The 2024 Campeonato Brasileiro Série A (officially the Brasileirão Betano 2024 for sponsorship reasons) was the 68th season of the Campeonato Brasileiro Série A, the top level of professional football in Brazil, and the 22nd edition in a double round-robin since its establishment in 2003. The competition began on 13 April and ended on 8 December 2024.

The top six teams as well as the 2024 Copa do Brasil champions qualified for the Copa Libertadores. Meanwhile, the next six best-placed teams not qualified for Copa Libertadores qualified for the Copa Sudamericana, and the last four were relegated to Série B for 2025.

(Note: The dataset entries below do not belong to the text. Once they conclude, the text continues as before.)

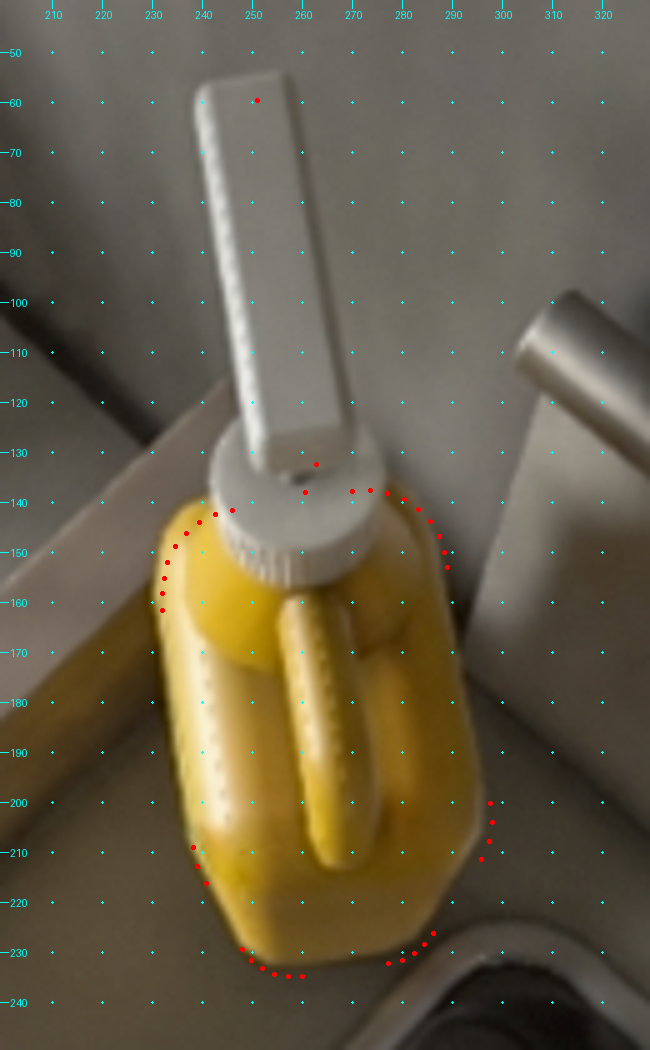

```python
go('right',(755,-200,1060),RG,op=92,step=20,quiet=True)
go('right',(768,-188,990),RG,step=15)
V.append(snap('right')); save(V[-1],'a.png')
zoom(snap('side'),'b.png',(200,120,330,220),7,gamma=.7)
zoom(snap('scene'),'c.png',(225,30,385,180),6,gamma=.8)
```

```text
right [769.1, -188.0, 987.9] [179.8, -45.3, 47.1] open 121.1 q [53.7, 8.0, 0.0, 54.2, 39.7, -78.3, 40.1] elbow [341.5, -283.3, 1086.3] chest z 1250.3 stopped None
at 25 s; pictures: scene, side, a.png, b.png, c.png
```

In this tournament, Botafogo won their third Brazilian championship and first since 1995, clinching the title after defeating São Paulo 2–1 on the final day of the season. Palmeiras were the defending champions.

==Teams==
Twenty teams competed in the league: the top 16 teams from the previous season and four teams promoted from the Série B.

Vitória became the first club to be promoted on 12 November 2023 after a 2–1 win against Novorizontino. Criciúma were promoted on 18 November 2023, and Juventude and Atlético Goianiense were promoted on 25 November 2023.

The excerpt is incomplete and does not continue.